- Italian: Odio il Natale
- Genre: Romantic comedy
- Based on: Home for Christmas
- Written by: Elena Bucaccio; Viola Rispoli; Silvia Leuzzi;
- Directed by: Davide Mardegan; Clemente De Muro;
- Starring: Pilar Fogliati; Beatrice Arnera; Fiorenza Pieri; Massimo Rigo; Sabrina Paravicini; Simonetta Solder; Glen Blackhall; Alan Cappelli Goetz; Alessio Praticò; Cecilia Bertozzi; Marzia Ubaldi; Nicolas Maupas;
- Country of origin: Italy
- Original language: Italian
- No. of seasons: 2
- No. of episodes: 12

Production
- Executive producers: Daniele Passani; Corrado Trionfera;
- Producers: Matilde Bernabei; Luca Bernabei;
- Running time: 28–39 minutes
- Production company: Lux Vide

Original release
- Network: Netflix
- Release: December 7, 2022 – December 7, 2023

= I Hate Christmas =

Italian romantic comedy television series (2022–2023)

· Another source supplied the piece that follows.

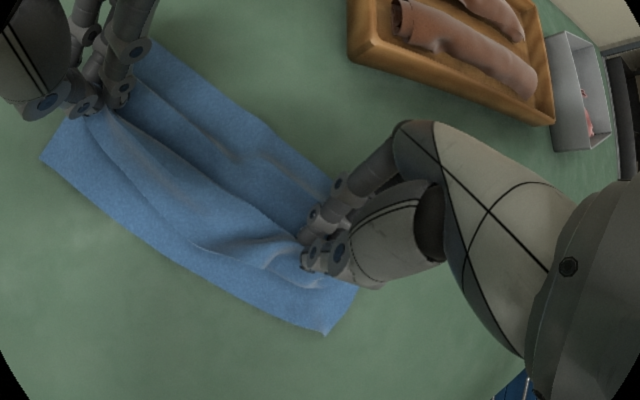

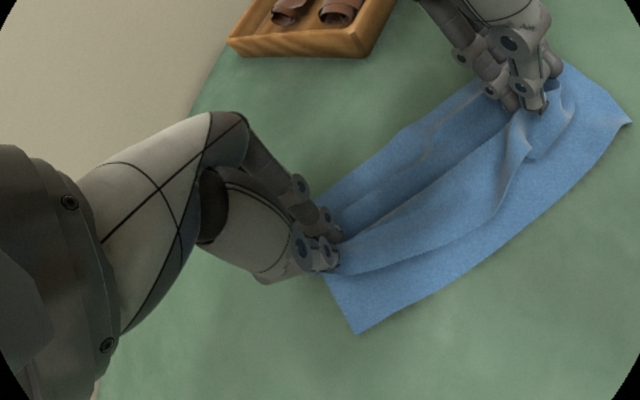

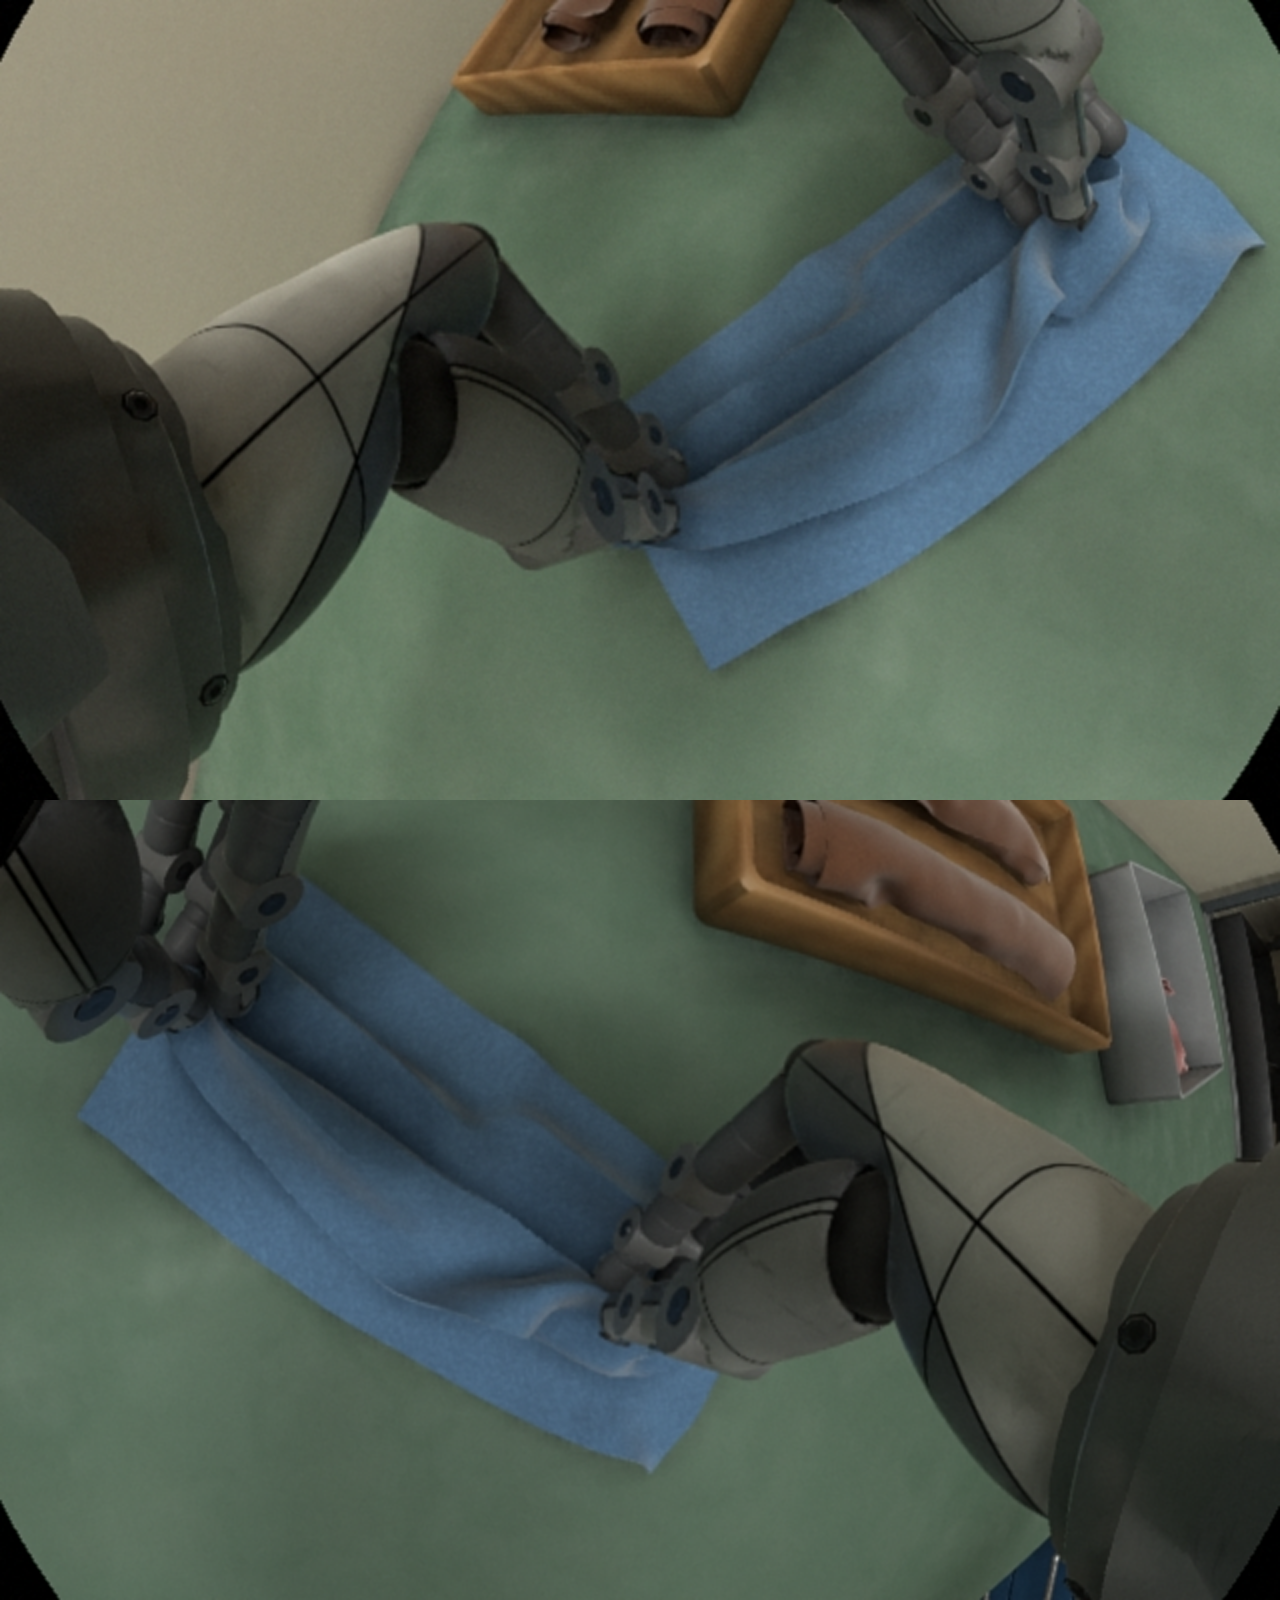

I Hate Christmas (Odio il Natale) is an Italian romantic comedy television series based on the Norwegian series Home for Christmas. It was first released on Netflix on 7 December 2022.

==Plot==
Gianna is a nurse from Chioggia who is happily single but determined to avoid the usual questioning about her love life during the holidays, so she devises a plan to find a boyfriend to take home for Christmas.

==Cast==
===Main===
- Pilar Fogliati as Gianna
- Beatrice Arnera as Titti
- Fiorenza Pieri as Margherita
- Massimo Rigo as Pietro
- Sabrina Paravicini as Marta
- Simonetta Solder as the caposala
- Glen Blackhall as Umberto
- Alan Cappelli Goetz as Diego
- Alessio Praticò as Mario
- Cecilia Bertozzi as Caterina

===Recurring===
- Marzia Ubaldi as Matilde Castoldi
- Nicolas Maupas as Davide
- Marco Rossetti as Carlo
- Marcos Piacentini as Thomas
- Gabriele Falsetta as Patrizio
- Giovanni Anzaldo as Nicola
- Giorgia Boscolo Todaro as Lisa
- Riccardo Boscolo Todaro as Giacomo
- Federico Calistri as Giulio
- Raniero Monaco di Lapio as Francesco
- Andrea Di Stefano as Dante Crisanti
- Raffele Esposito as Genny
- Gabriella D'Este as Gabriella
- Luigi Gallo as Guido
- Giulia Gonella as Silvia
- Astrid Meloni as Nina

==Episodes==
===Series overview===

| Series | Episodes |  | Originally released |  |
|---|---|---|---|---|
| 1 | 6 |  | 7 December 2022 |  |
| 2 | 6 |  | 7 December 2023 |  |

===Season 1===

| No. overall | No. in season | Title | Duration | Original release date |
|---|---|---|---|---|
| 1 | 1 | "The Big Christmas Lie" (La grande bugia di Natale) | 31 min | 7 December 2022 |
| 2 | 2 | "Bicycles" (Biciclette) | 36 min | 7 December 2022 |
| 3 | 3 | "You're Special" (Tu sei speciale) | 29 min | 7 December 2022 |
| 4 | 4 | "Perspectives" (Punti di vista) | 28 min | 7 December 2022 |
| 5 | 5 | "The Party's Over" (La festa è finita) | 28 min | 7 December 2022 |
| 6 | 6 | "Like a Nativity Scene" (Come in un presepe) | 39 min | 7 December 2022 |

===Season 2===

| No. overall | No. in season | Title | Duration | Original release date |
|---|---|---|---|---|
| 7 | 1 | "Queen Christmas" (La regina del Natale) | 32 min | 7 December 2023 |
| 8 | 2 | "Anyone Will Do" (Uno qualunque) | 32 min | 7 December 2023 |
| 9 | 3 | "Everyone but Me" (Tutti tranne me) | 33 min | 7 December 2023 |
| 10 | 4 | "Onwards and Upwards" (Avanti tutta) | 35 min | 7 December 2023 |
| 11 | 5 | "A Guarded Heart" (Cuore in formaldeide) | 29 min | 7 December 2023 |
| 12 | 6 | "Santa's Sleigh" (La slitta di Babbo Natale) | 35 min | 7 December 2023 |

==Production==
The series was filmed in Chioggia, Venice, and Susegana. It was renewed for a second season in February 2023.